La chiave per capire fin dove si spingerà la sfida dell'esercito egiziano ai Fratelli Musulmani è l'uomo che la guida, la nuova icona di Tahrir, il generalissimo che il 3 luglio ha deposto quello stesso presidente Morsi con cui si era congratulato via telegramma e dalle cui mani aveva ricevuto l'eredità dell'esautorato Tantawi. Il finora defilato Abdel Fattah el Sisi pareva un buon garante del primo voto democratico post Mubarak. E non solo per il ruolo di pontiere svolto dopo la rivoluzione tra caserme e moschee.

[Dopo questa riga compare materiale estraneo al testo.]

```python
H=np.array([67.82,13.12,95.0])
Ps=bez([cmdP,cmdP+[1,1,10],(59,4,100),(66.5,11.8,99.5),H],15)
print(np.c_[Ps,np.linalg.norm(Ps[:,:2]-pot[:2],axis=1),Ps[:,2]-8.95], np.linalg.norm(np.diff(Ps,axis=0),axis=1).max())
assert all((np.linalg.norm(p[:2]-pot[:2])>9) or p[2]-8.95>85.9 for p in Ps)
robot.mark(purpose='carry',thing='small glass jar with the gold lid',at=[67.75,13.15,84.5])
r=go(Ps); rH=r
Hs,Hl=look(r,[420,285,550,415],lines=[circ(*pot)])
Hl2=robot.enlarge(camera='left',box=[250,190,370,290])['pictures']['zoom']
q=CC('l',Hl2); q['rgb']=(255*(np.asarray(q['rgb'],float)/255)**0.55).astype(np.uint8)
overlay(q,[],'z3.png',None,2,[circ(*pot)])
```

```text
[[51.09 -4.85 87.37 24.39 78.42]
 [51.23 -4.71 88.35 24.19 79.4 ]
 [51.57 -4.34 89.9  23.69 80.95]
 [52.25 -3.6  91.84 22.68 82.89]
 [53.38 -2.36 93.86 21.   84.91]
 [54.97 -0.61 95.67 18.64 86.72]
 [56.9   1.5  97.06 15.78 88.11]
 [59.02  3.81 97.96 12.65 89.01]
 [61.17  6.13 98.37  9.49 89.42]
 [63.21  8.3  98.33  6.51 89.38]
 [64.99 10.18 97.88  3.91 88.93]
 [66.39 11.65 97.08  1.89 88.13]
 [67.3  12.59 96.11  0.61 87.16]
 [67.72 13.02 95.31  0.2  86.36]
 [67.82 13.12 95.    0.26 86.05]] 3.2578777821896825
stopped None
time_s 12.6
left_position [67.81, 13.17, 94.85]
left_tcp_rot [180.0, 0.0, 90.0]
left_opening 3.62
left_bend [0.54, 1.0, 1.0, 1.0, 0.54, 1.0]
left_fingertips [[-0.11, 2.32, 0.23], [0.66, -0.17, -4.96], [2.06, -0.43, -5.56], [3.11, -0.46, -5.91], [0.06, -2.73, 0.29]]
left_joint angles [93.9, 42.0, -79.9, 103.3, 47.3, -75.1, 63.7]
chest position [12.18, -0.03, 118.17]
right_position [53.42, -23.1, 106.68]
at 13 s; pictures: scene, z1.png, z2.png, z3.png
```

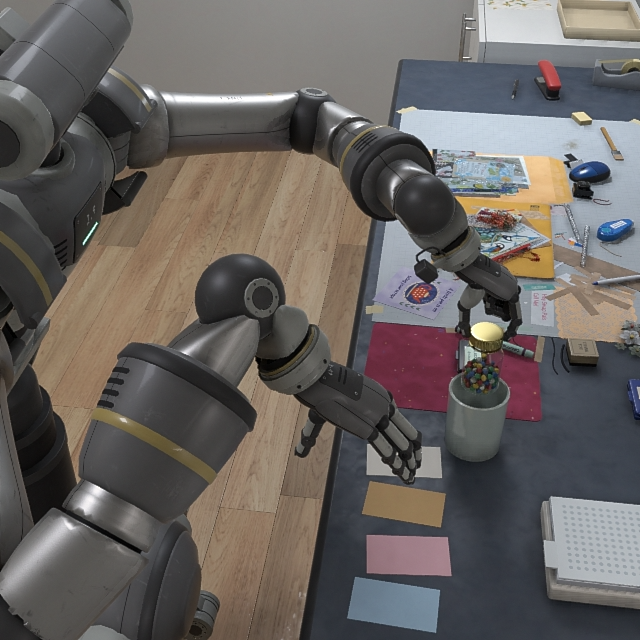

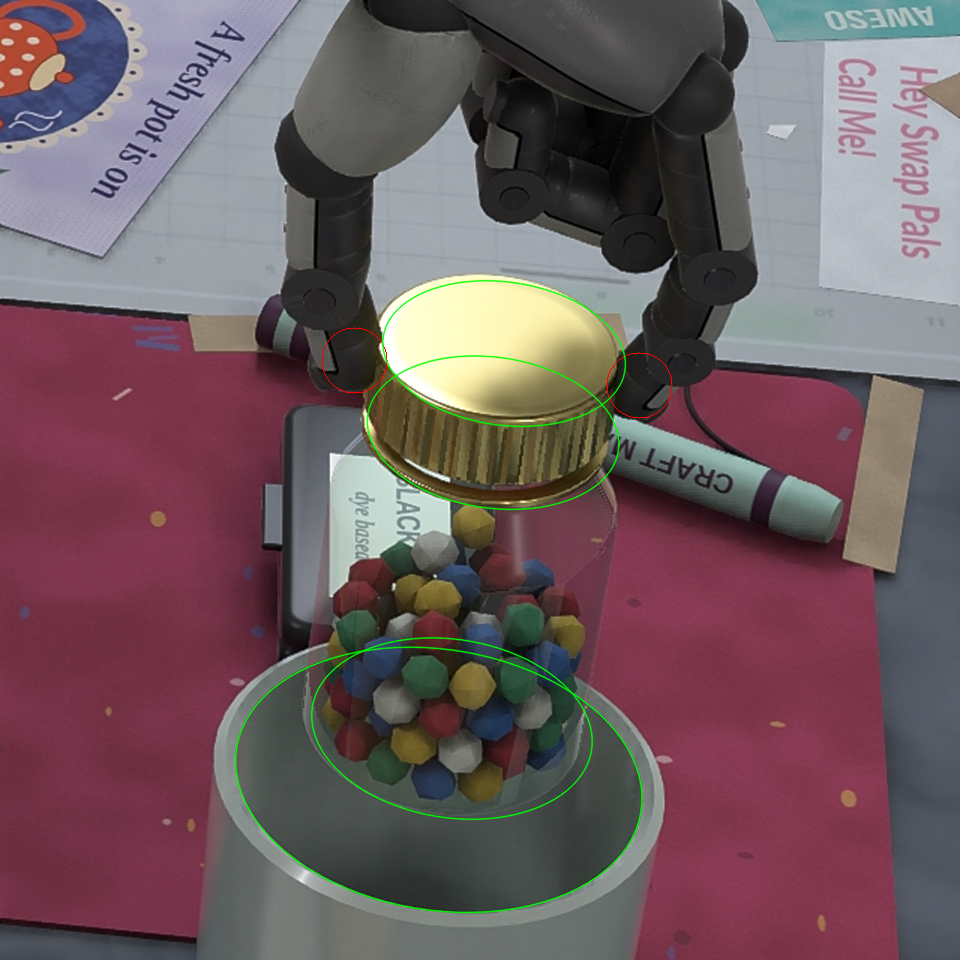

Classe 1954 e rappresentante della nuova generazione d'uniformi meno associata al vecchio regime, devoto al punto da citare il Corano nei suoi discorsi (si dice che la moglie o una delle figlie indossi il niqab), militare di carriera formatosi nell'intelligence in Sinai e perfezionatosi al Us Army War College della Pennsylvania nel 2005 con una tesi sul rapporto tra potere civile e militare intitolata «Democracy in the Middleast», il neo ministro della Difesa paragonato a Nasser ha sempre sostenuto di volere i soldati lontani dalla politica.
Oggi, mentre i giudici del Cairo fissano al 25 agosto il processo contro i capi della Fratellanza Badie e el-Shater, il sito israeliano «Debka» ipotizza l'annuncio imminente di una sua candidatura alla presidenza. Lo farà ? Lui l'ha negato nell'intervista al «Washington Post» in cui accusa Obama di aver voltato le spalle agli egiziani, ma fonti insider sibilano che «nulla glielo impedirebbe».

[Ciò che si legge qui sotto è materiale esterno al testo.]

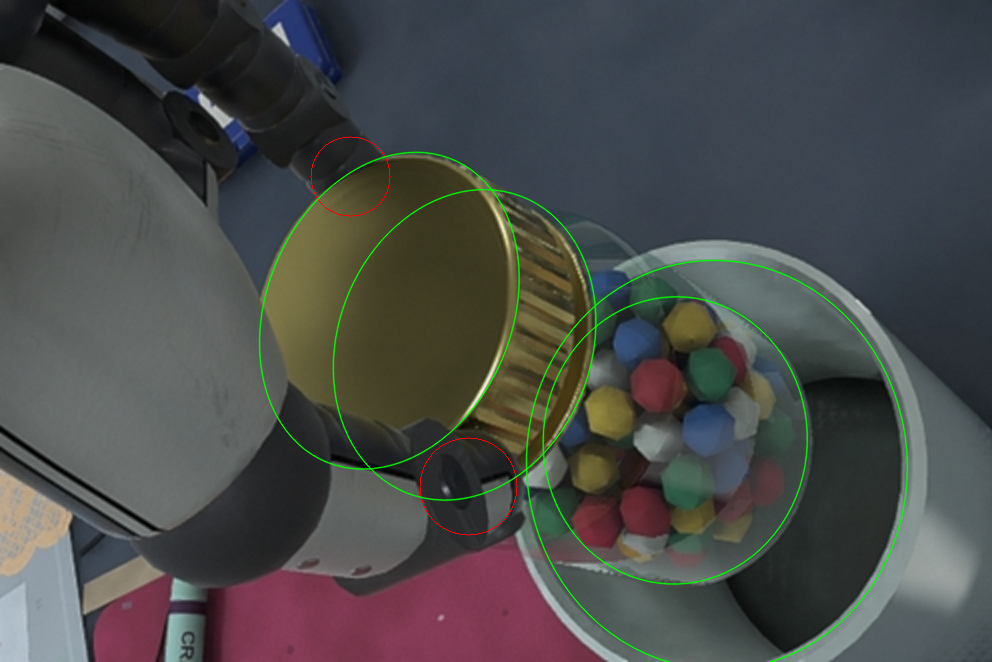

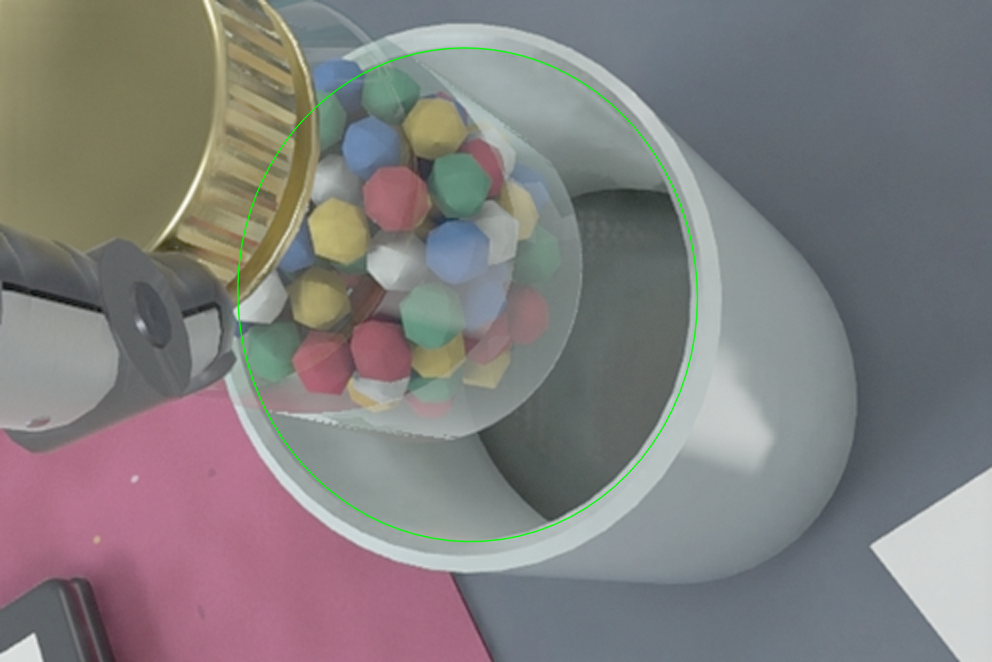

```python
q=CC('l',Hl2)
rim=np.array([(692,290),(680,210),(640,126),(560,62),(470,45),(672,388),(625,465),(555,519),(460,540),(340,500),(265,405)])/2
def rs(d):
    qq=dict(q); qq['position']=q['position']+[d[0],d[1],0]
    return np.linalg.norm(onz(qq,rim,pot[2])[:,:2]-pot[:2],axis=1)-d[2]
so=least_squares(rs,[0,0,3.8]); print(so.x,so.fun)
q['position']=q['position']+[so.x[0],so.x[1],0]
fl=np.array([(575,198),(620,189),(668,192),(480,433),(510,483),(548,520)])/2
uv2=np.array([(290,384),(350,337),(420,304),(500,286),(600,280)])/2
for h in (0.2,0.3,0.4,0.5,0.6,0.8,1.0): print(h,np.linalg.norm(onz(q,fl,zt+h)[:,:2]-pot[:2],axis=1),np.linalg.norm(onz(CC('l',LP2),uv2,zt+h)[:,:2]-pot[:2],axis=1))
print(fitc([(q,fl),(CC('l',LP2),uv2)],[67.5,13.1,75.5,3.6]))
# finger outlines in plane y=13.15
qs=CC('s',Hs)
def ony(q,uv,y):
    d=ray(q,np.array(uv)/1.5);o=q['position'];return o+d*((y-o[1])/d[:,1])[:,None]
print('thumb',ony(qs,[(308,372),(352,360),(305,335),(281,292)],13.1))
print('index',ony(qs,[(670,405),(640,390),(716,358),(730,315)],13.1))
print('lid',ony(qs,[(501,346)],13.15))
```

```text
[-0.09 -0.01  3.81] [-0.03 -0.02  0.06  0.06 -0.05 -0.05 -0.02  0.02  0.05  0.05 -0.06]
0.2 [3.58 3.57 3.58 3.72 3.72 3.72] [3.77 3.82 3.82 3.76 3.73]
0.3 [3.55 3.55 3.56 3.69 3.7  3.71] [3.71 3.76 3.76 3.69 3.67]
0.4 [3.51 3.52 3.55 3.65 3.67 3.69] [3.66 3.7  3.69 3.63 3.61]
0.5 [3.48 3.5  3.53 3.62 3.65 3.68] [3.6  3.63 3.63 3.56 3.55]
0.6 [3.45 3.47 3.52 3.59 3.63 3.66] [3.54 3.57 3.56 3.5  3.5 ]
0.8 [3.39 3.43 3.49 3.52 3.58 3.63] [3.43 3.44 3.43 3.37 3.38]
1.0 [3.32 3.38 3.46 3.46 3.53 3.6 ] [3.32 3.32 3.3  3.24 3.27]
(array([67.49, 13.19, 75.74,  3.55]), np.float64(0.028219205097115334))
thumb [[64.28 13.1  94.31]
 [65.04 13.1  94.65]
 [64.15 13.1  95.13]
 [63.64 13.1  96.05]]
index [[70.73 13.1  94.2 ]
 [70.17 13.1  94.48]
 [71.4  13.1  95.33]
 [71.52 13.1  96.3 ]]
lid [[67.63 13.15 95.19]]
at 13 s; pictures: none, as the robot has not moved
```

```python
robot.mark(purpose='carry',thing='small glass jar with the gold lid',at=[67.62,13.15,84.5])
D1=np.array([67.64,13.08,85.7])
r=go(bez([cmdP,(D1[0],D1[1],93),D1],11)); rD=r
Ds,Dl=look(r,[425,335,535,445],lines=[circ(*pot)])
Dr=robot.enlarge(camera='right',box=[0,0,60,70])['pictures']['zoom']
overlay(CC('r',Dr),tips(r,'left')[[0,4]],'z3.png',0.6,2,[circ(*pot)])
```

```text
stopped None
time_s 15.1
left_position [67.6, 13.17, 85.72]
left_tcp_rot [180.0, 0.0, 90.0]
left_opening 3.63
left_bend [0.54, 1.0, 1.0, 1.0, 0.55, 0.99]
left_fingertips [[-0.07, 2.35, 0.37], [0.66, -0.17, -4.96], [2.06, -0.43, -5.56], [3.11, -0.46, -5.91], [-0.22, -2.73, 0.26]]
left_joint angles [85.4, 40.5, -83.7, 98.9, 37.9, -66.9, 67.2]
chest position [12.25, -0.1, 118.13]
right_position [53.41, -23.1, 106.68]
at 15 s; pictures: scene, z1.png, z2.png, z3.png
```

Di certo el Sisi è l'uomo più potente del paese e un sondaggio di Zogby accorda all'esercito il 94% del consenso (il 60% dei liberal lo vuole tutore di questa fase turbolenta perdonandogli la difesa dei test di verginità imposti dai militari alle attiviste nel 2012). Voci vicine ai Fratelli Musulmani citano a prova del «complotto» i suoi contatti con tutti gli attori nazionali avversari di Morsi, i pranzi con i poliziotti in sciopero contro il presidente, il cibo donato all'università al Ahzar dopo i casi di avvelenamento, colloqui mai confermati coi rivoluzionari di Tamarod.
Fonti dell'esercito invece raccontano un distacco graduale di el Sisi dai Fratelli: la cerimonia di ottobre per la guerra del Kippur in cui dovette sedere accanto all'assassino di Sadat, Tarek al Zomor ospite di Morsi, la partecipazione del presidente al meeting di giugno sulla Siria inneggiante al jihad e la sua sicurezza nel sostegno Usa nel momento del golpe.
Ora però, la tattica deve diventare strategia. El Sisi, il generale che si alza alle 5, lo sa, e oltre a telefonarsi «quasi ogni sera» col segretario alla Difesa Usa Hagel, con cui condivide «i modi diretti», ha ricevuto il vicesegretario di Stato Usa Burns e avviato colloqui informali con politici islamisti per negoziare la fine senza violenza delle proteste. Tahrir è con lui, ma all'inizio era anche con Morsi.